Suplementos Alimentares
Perguntas mais frequentes

1 - Que informação deve constar dos rótulos dos suplementos alimentares?

A rotulagem dos suplementos alimentares obedece aos requisitos da regulamentação nacional e comunitária. A legislação a consultar é a seguinte:

  1. Suplementos Alimentares:
  1. Géneros alimentícios comuns:

Para verificar se o rótulo contém toda a informação necessária, poderá utilizar a ficha de controlo elaborada para esse fim.

2 - Como proceder para desalfandegar suplementos alimentares importados de países terceiros?

Os procedimentos a adoptar constam da Informação Complementar n.º 39 - (IC 39) “Condições de Desalfandegamento de Suplementos Alimentares” - da Direcção-Geral das Alfândegas e Impostos Especiais sobre o Consumo (DGAIEC).

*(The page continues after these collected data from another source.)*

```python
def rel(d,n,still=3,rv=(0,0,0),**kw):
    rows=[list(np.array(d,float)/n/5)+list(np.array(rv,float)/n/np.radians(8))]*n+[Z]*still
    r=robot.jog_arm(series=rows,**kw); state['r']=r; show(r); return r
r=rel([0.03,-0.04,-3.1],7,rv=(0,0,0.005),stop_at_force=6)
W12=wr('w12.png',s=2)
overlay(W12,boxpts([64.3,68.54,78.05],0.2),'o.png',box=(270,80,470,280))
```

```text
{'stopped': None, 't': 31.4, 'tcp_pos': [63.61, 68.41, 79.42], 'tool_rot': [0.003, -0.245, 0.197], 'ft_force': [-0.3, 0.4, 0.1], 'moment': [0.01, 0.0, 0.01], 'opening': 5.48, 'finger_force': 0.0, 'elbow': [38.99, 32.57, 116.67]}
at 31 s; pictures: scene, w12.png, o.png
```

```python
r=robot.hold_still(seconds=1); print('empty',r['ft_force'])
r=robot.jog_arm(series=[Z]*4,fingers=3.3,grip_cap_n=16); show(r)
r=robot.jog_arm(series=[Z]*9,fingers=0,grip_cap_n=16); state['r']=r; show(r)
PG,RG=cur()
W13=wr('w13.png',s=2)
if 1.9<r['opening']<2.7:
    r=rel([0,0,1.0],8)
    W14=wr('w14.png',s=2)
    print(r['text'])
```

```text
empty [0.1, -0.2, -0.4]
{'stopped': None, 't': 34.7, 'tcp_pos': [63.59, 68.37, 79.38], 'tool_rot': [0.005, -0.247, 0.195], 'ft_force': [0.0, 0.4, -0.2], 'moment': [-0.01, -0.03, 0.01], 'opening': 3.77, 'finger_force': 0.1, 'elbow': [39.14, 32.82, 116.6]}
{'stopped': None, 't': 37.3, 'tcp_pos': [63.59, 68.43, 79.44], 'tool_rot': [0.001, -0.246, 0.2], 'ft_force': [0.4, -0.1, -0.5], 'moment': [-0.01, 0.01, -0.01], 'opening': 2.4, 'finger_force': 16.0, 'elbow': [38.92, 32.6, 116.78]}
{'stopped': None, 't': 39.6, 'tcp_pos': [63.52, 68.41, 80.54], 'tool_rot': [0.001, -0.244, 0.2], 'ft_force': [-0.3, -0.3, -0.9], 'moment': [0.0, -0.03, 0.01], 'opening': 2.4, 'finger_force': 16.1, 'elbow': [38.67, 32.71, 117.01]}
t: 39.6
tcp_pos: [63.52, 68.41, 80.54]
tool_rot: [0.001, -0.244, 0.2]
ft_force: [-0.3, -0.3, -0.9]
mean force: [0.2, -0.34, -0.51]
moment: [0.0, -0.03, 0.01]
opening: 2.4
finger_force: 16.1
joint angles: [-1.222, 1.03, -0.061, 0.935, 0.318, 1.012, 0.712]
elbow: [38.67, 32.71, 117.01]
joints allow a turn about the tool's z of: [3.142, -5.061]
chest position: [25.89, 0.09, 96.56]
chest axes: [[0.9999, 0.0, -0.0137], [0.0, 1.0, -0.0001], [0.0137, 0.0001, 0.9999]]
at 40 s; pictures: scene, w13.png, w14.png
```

Há a considerar duas situações distintas:

  1. Remessas de particular para particular e encomendas para consumo próprio sem fins comerciais:
  • a) Tratando-se de encomendas de pequena quantidade de produtos a utilizar por um particular e de valor comercial inferior a 200 €, o GPP não exige qualquer procedimento especial. A pessoa que importa pode desalfandegar a encomenda de imediato, desde que comprove que não ultrapassa a importância referida.
  • b) Quando o valor da encomenda for superior a 200 €, o particular ou o seu representante legal deverá enviar ao GPP o formulário constante do Anexo I da IC 39.
    Este formulário deve ser enviado para o fax n.º 213 866 650, devendo indicar também um contacto rápido (telemóvel, de preferência) bem como um endereço de email, se tiver.
    Juntamente com o formulário, devem ser enviadas também informações o mais detalhadas possível sobre os suplementos a desalfandegar, incluindo, obrigatoriamente, a lista de ingredientes dos mesmos.

  • No caso de não haver resposta por parte do GPP nas 24 horas seguintes, o particular ou o seu representante legal pode dirigir-se à Alfândega e levantar a encomenda, apresentando o comprovativo de envio do Fax.
  1. Importações feitas por empresas para fins comerciais:
  • a) No caso de remessas/encomendas de valor comercial inferior a 2500€ o operador económico deve preencher o formulário constante do Anexo II e seguir o procedimento acima indicado na alínea b) do ponto 1.
  • b) No caso de remessas/encomendas de valor comercial igual ou superior a 2500€, o operador económico tem de contactar a respectiva DRAP/RA da área de entrada da remessa (ver ponto 3 da IC 39), com uma antecedência mínima de 48 horas de forma a fornecer todas as informações necessárias, nomeadamente cópia da factura e do título de transporte e de qualquer outro documento que comprove a composição (lista de ingredientes) dos produtos.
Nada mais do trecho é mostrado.